10. À m'en faire tomber la mâchoire - 2/3
Pour la première fois depuis très longtemps, je ne pleure pas. Aucune larme ne dévale mes joues, rien n'humidife mes paupières, aucune goutte ne se dépose sur mes cils. Rien. Seulement un profond sentiment de lassitude qui me fait m'endormir comme une masse dès que je me pose sur le canapé.
C'est Honoré qui m'emmène au lycée le lendemain matin. Il remplace Noah. Même si nous n'en avons pas parlé, je sais qu'il ne viendra pas. Notre conversation de la veille le prouve. Alors, j'ai demandé en prévision au majordome de ma mère de me déposer. Lorsque je claque la portière de la voiture sur la parking du lycée, des élèves de toutes les classes me jettent des coups d'œil fréquents puis pouffent de rire dans leur paume en chuchotant avec leurs voisins. Des sourires moqueurs apparaissent ici et là avec de très rares regards compatissants et emplis de pitié. Je fronce les sourcils et observe ma tenue dans le rétroviseur. Qu'est-ce qu'il y a ? J'ai un bouton au milieu du nez ? Les cheveux verts ? Une tache au milieu de mon t-shirt ? Mais la voiture ne me renvoie aucun de ces défauts.

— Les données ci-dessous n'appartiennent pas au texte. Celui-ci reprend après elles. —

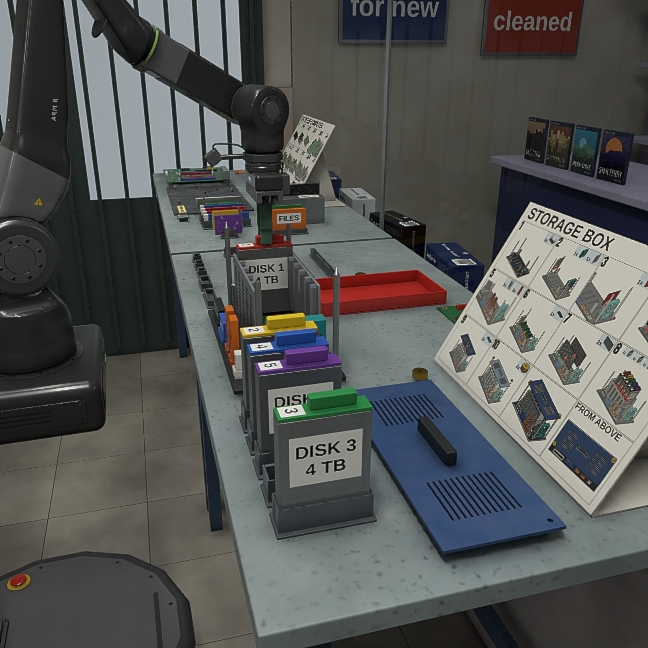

Les bras d'Alex m'encerclent par derrière et Sam me détourne de mon reflet que je fixais avec perplexité et insistance, tâchant de percer son secret.
- Ne fais pas attention, commence ma nièce.
- Oublie-les, poursuit son demi-frère.
- Il ne faut pas mal le prendre, enchaîne-t-elle.
Tandis que nous avançons vers l'entrée, ils m'agrippent le poignet et le coude. Je finis encadrée entre eux. Ils forment comme un bouclier infranchissable. Mais de quoi essaient-ils de me protéger ? Ça je ne le sais pas. Car je connais Sam et Alex, ils ne forgent pas une carapace autour de moi sans avoir une raison valable. Ils savent quelque chose dont ils ne veulent pas me parler.
Les rires, les chuchotements...
Une idée chemine vers mon esprit : je crois comprendre ce qu'il se passe.
Ça ne peut être qu'Hailey qui a mis sa vengeance à exécution.
L'air commence à me manquer. Je dois savoir ce qu'il se passe !
D'un coup de coude bien placé, je me dégage de l'emprise de mes anges gardiens et me mets à courir. Tout autour de moi, les ricanements et les murmures parviennent à mes tympans comme un signal d'alarme.
Je pénètre dans le bâtiment principal et laisse mes yeux balayer le couloir peuplé de lycéens. Mon regard est très vite attiré par les téléphones ouverts sur l'application photo braqués en direction du plafond. Je recule de quelques pas pour mieux observer et lève les yeux au dessus de moi.
Je me trouve sous le tableau d'affichage numérique. En règle générale, c'est ici que sont publiés les absences des professeurs, le menu du jour et les horaires des conseils de classe. Je dis bien en règle générale. Car là, il ne montre qu'une image.
On voit bien que c'est une photographie amateure : un léger flou qui n'empêche pas de bien voir et un cadrage approximatif. À l'arrière plan, on apperçoit la façade de la maternité. Mais c'est la femme devant qui m'intéresse. Bien serré contre son ventre, elle tient un minuscule nouveau-né et lui sourit tendrement d'un air extenué. Un bras masculin entoure ses frêles épaules. Je suis la ligne de son coude jusqu'à son cou puis tombe sur son visage. Un grand sourire familier : celui de Billy. Tout de suite, je distingue la frimousse de Rocky entre les plis de la couverture.
Un instant, je me demande pourquoi une photo de Leia, Billy et Rocky est placardé en plein millieu du couloir de mon lycée. Puis je comprends. Sur la photo, ce n'est pas Leia, c'est moi.
Une légende défile en dessous, déclarant dans une horrible police fleurie : la gentille petite Kayla Weaver-de Bogny après son accouchement avec le père de son enfant.
Je n'arrive pas à quitter le tableau des yeux. Même quand il change de diapositive pour montrer les horaires du match de foot de la semaine prochaine. Je reste plantée là, le regard dans le vide, à tenter de percer les mystères de la photographie.